The value of microstrength of the petroleum coke is usually within the range of 34 to 50 percent. As described above, the value of microstrength is a kind of index indicating a degree of grinding characteristics by a ball mill and measured in accordance with the method of H. E. Blayden. A value of 100 percent means that a material is not substantially crushed while a value of 0 percent means that a material is easily crushed. There are other indexes indicating the strength of coke, such as the results of a drum strength test or a shatter strength test. However, these tests are influenced by cracks in coke and indicate the strength of massive coke while the microstrength indicates the intrinsic strength of coke, i.e., the strength mainly derived from the strength of pore wall.

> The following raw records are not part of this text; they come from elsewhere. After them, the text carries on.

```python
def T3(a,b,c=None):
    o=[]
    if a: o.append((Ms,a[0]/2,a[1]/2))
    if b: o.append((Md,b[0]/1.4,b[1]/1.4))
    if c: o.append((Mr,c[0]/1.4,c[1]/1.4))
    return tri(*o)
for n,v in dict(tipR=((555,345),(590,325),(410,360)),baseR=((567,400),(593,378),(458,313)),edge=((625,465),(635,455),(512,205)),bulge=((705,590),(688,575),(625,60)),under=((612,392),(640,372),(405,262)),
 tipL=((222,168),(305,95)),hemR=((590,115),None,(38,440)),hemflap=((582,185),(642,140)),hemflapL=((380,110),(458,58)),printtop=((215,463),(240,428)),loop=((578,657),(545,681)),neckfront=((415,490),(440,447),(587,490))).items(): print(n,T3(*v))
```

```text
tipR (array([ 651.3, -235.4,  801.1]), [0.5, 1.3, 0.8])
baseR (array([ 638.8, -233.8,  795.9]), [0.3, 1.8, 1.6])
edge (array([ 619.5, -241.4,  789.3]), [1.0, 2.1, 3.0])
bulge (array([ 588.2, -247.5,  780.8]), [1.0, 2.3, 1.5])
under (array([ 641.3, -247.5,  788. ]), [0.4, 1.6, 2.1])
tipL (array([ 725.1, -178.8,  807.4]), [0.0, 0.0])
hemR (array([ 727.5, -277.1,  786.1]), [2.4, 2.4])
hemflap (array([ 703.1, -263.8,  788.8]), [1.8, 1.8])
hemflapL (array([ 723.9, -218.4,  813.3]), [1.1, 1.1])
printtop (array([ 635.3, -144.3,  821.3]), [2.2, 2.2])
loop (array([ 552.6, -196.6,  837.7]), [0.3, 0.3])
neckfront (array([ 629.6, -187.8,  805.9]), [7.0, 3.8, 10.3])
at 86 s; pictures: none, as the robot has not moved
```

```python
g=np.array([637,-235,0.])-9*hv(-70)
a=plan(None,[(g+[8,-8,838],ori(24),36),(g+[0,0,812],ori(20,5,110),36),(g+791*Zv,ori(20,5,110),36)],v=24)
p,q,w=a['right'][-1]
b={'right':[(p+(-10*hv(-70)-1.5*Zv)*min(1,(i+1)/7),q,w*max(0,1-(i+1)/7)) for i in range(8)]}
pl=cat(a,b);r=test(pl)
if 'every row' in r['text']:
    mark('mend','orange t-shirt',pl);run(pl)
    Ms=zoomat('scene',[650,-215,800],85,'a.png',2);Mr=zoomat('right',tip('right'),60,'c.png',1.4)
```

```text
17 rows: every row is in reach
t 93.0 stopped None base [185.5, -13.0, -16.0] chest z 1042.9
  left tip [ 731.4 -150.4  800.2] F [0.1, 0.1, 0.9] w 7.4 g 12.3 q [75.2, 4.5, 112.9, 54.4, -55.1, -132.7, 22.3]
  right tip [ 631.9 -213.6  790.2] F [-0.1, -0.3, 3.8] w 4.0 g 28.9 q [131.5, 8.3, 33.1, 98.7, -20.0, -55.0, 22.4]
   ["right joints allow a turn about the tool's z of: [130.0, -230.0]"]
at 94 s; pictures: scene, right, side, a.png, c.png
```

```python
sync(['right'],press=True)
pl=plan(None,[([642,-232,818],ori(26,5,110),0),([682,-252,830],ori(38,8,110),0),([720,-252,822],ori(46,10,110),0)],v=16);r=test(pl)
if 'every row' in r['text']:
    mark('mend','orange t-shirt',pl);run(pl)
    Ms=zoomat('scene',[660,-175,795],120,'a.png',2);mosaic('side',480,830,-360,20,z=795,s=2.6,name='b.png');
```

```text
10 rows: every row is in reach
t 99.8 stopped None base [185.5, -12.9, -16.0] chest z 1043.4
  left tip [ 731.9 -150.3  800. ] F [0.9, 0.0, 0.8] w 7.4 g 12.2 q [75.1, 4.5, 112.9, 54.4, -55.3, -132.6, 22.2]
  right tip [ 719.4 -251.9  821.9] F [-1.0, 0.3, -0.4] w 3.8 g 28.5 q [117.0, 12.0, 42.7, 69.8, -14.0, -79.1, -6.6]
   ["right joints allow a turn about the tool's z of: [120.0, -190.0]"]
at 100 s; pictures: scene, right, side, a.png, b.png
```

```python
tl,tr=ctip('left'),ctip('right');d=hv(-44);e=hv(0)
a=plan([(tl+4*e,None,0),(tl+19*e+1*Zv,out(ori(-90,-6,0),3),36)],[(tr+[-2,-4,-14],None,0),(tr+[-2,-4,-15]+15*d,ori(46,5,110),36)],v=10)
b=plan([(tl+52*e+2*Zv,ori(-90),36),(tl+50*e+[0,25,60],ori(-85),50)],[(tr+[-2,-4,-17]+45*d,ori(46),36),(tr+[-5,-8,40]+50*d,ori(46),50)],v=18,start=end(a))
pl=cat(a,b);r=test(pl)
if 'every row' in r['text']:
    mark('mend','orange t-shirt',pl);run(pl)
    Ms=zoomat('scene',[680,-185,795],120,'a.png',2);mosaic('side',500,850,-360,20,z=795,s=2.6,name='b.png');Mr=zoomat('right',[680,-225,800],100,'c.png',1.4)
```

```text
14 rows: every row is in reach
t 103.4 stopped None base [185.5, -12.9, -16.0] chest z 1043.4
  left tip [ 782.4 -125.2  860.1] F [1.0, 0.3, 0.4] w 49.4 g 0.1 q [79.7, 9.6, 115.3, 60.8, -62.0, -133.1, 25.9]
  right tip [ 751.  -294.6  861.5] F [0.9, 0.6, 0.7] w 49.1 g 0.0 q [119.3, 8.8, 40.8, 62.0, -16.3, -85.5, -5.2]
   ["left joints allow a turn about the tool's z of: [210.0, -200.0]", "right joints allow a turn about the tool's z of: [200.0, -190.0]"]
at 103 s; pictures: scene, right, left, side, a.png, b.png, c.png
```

The sulfur content of the petroleum coke of the present invention is 0.5 percent by mass or less, preferably 0.3 percent by mass or less. A sulfur content of more than 0.5 percent by mass is not preferable because puffing likely occurs.

The nitrogen content of the petroleum coke of the present invention is 0.3 percent by mass or less, preferably 0.2 percent by mass or less. A nitrogen content of more than 0.3 percent by mass is not preferable because puffing likely occurs.

The thermal expansion rate of the petroleum coke of the present invention is desirously as low as possible, preferably 1.5×10−6/° C. with the objective of suppressing of puffing.

Examples of the method of producing a graphite electrode product using the petroleum coke include those wherein a raw material that is a blend of the petroleum coke of the present invention and a binder pitch added thereto in a suitable amount is kneaded while being heated and then extruded thereby producing a green electrode, which is then graphitized by calcination and fabricated.

The present invention will be described in more details with reference to the following examples but is not limited thereto.

An atmospheric distillation residue with a sulfur content of 3.0 percent by mass was hydrodesulfurized in the presence of a Ni—Mo catalyst thereby producing a hydrodesulfurized oil as a first heavy oil (hereinafter referred to as “hydrodesulfurized oil A”). The desulfurization was carried out under conditions where the total pressure was 15 MPa, the hydrogen partial pressure was 13 MPa, the temperature was 370° C., the hydrogen/oil ratio was 590 NL/L and the liquid hourly space velocity (LHSV) was 0.17 h−1. The resulting hydrodesulfurized oil A had an initial boiling point of 190° C., a sulfur content of 0.3 percent by mass, and a nitrogen content of 0.1 percent by mass.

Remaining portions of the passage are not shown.